Ketika keduanya sampai di ruang mandi, Yu Marsinah sudah menyiapkan kemenyan, air kembang dan baju ganti baik untuk Rara dan Anjani. Yu Marsinah membantu keduanya untuk melepaskan pakaian hingga tinggal kemben batik dan jarik saja. Rara dan Anjani pun duduk saling membelakangi, menunggu air kembang itu membasuh kulit mereka.

"Mbak..." panggil Anjani pelan.

"Hm?" gumam Rara sambil menutup matanya, menikmati wangi air kembang yang kini mengalir di kulitnya.

"Ngapa ya Ibu ndak ngizinin kita baca buku?" ucap Anjani pelan.

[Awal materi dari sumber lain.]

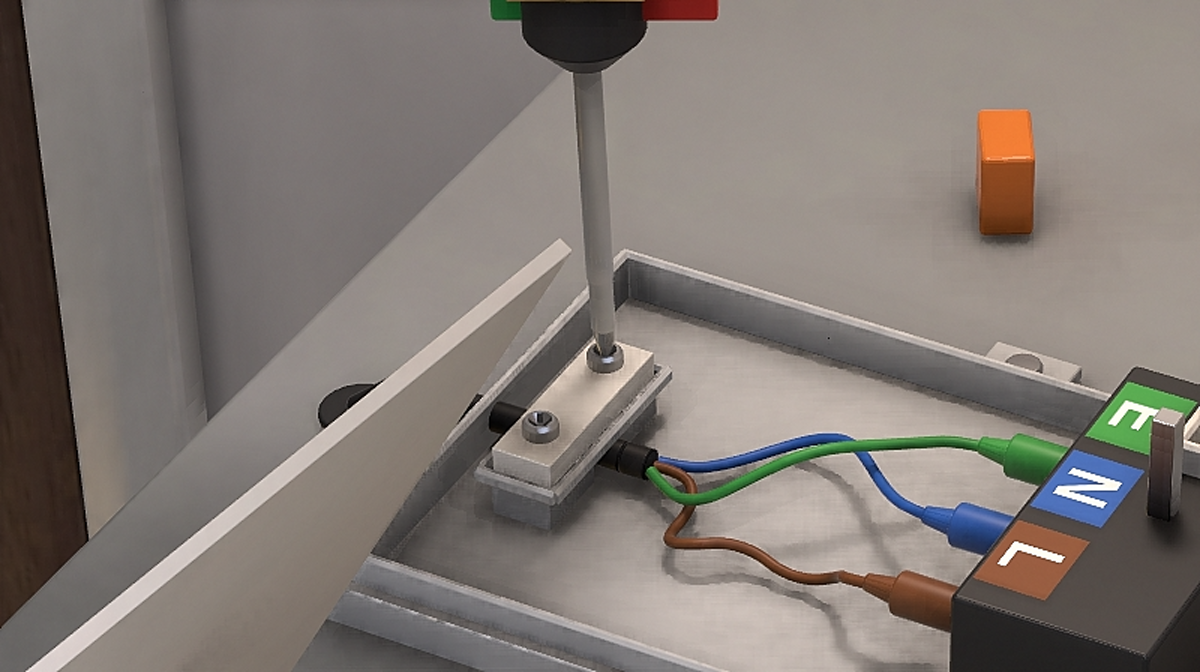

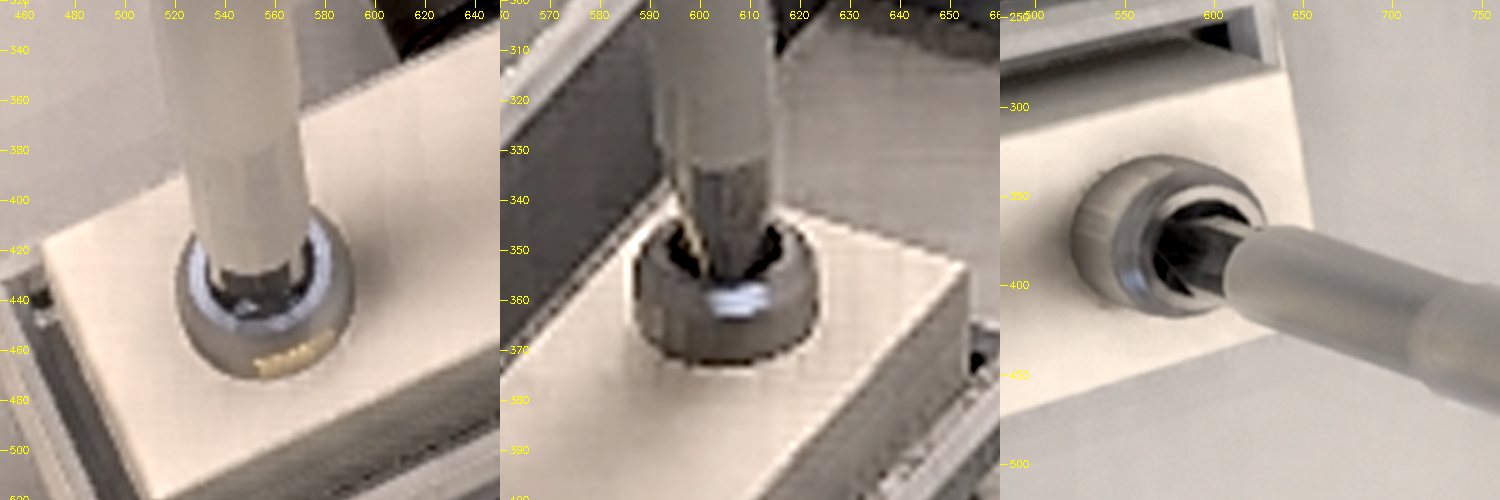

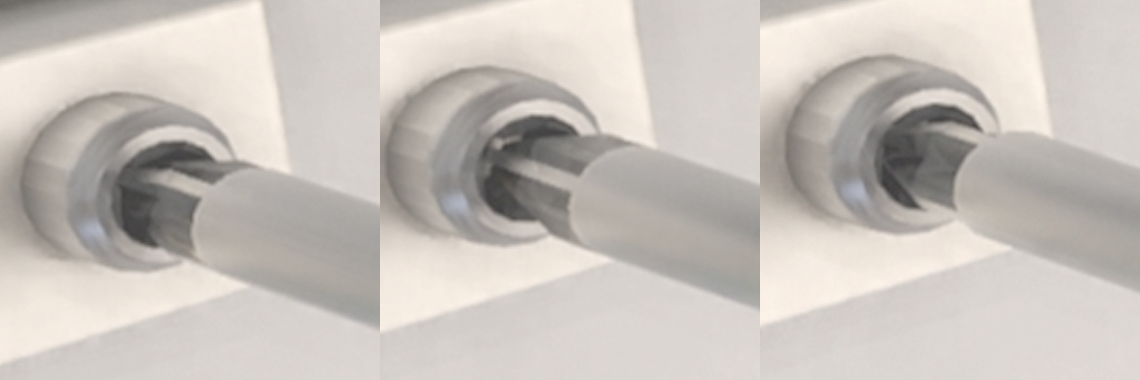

"Ya untuk apa toh," jawab Rara santai.

"Ya, ndak apa-apa, Mbak. Baca buku bisa nambah wawasan. Siapa tahu nantinya bisa terpelajar seperti Raden Ayu Kartini, anaknya bupati Jepara," gumam Anjani lagi, sambil menoleh ke arah kakak perempuannya yang tetap menutup matanya dengan santai. Nama Raden Ayu Kartini melejit ketika artikelnya dimuat di salah satu majalah waniga terkenal De Hoandsche Lelie, majalah yang dulu menjadi langganannya, ketika ia masih bersekolah. Artikel Kartini yang ditulis dalam bahasa Belanda itu sangat menggunggahnya untuk mengetahui banyak hal, termasuk isu sosial yang sedang marak saat itu. Ia seolah menjadi haus akan wawasan yang tidak akan pernah habis itu.

"Kamu masih terlalu muda, Ni," ucap Rara lagi. "Kita perempuan, kalau pun pintar, kita bisa apa? Lihat saja Kartini. Dia pintar, berani, namun tetap berakhir menikah dengan Bupati Rembang. Tetap berakhir menjadi seorang istri, pelayan suaminya dan pelayan keluarganya. Dimadu juga pada akhirnya. Mau berwawasan sebagaimana pun, kita ini tetap perempuan, Ni."

Anjani terdiam di tempatnya. Dinginnya air kembang seolah tak mampu menghilangkan betapa berkabutnya pikirannya. "Kita ndak ditakdirkan untuk menjadi berwawasan, Ni. Semakin berwawasan, kodrat kita sebagai wanita pun akan semakin hilang," lanjut Rara lagi dengan suaranya yang sabar.